Bone marrow transplant (BMT) can be a curative therapy for patients with primary immunodeficiency (PID) syndromes, however those with end-stage lung disease are ineligible for either BMT or bilateral orthotopic lung transplantation (BOLT). Thus, definitive treatment for patients with PID/end-stage lung disease represents an unmet clinical need. This U01 project proposes a single center clinical trial to evaluate the safety and efficacy of performing BOLT followed by CD3+/CD19+-depleted BMT from the same cadaveric, partially HLA-matched donor, in patients with PID/end-stage lung disease. We hypothesize that tandem BOLT/BMT in patients with PID/end-stage lung disease will result in correction of the underlying PID, normalization of lung function, restoration/preservation of pathogen-specific immunity and the establishment of immune tolerance that will allow withdrawal of immunosuppression therapy (IST). To test our hypothesis, we propose 3 aims.
In Aim 1, we will conduct a phase I/II tandem BOLT/BMT clinical trial in 8 patients with PID/end-stage lung disease. This trial will be conducted under the direction of two Co-PIs with complementary expertise: Dr. Paul Szabolcs (contact PI; BMT) and Dr. John McDyer (Co-PI; lung transplant). Key oversight bodies will include the NIAID DSMB, a NIAID-appointed monitor, and the University of Pittsburgh Education and Compliance Office for Human Research. This trial incorporates intensive safety monitoring, a milestone-driven protocol, and rigorous data collection and management for safety reporting and endpoint analyses. Scheduled collection of blood, bronchoalveolar lavage (BAL) and bronchial brush samples for basic studies in each study patient will coincide with routine clinical monitoring.

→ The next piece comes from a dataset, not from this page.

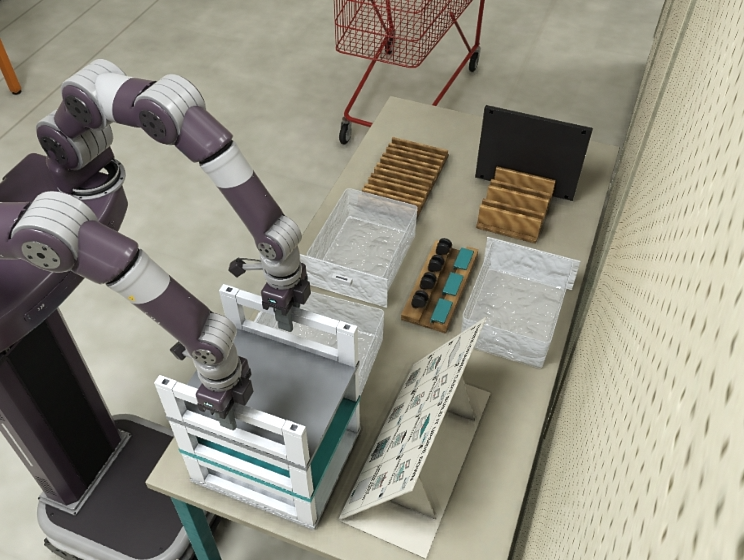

In Aim 2, we will test the hypothesis that tandem BOLT/BMT restores and/or preserves pathogen-specific T cell mucosal/systemic host immunity in study patients. We will perform flow cytometry-based assays to interrogate pathogen-specific systemic/lung mucosal T cell responses to key opportunistic pathogens such as CMV, EBV, Aspergillus, Pseudomonas, Staph, RSV, flu and use RNA sequence analysis to assess the airway transcriptome.

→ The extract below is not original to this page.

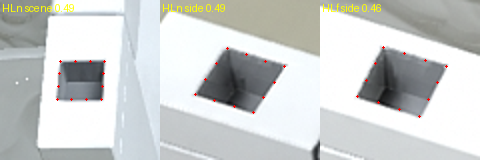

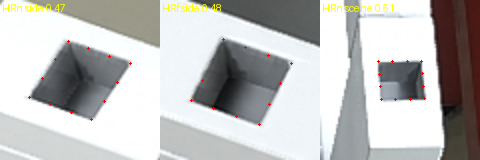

In Aim 3, we will test the hypothesis that tandem BOLT/BMT will result in a level of chimerism sufficient to establish long-term lung allograft/BMT tolerance, thereby facilitating withdrawal of IST. We will assess chimerism using an ultra-sensitive technique and perform comprehensive mixed lymphocyte reaction studies to test alloreactivity and evaluate differential mechanisms of anticipated immune tolerance throughout the study toward the goal of complete withdrawal of IST. The PIs have assembled an outstanding, multidisciplinary team with broad expertise, and will use the multiple PI format for this U01 project. Drs. Szabolcs, McDyer and their teams are highly dedicated to advancing the currently limited treatment options for patients with PID/end-stage lung disease. Success in this novel U01 project will be represent a paradigm shift in the fields of lung transplantation and BMT, and proof-of-concept for tandem BOLT/BMT could potentially be extended to other solid organ candidates in an effort to achieve tolerance.
For patients with primary immunodeficiencies (PID) who develop the complication of end-stage lung disease, neither bone marrow transplantation (BMT) nor lung transplantation are therapeutic options. This is the first clinical trial to evaluate the safety and efficacy of a combined-tandem strategy of lung transplant followed by BMT from the same organ donor to correct the defective immune system after they receive new lungs. As part of this clinical trial, we will also perform laboratory tests to determine if BMT restores the ability to fight infection in these patients, and whether ?resetting? the immune system allows acceptance of the lungs, permitting eventual withdrawal of all immunosuppression medications in these unique, combined transplant recipients.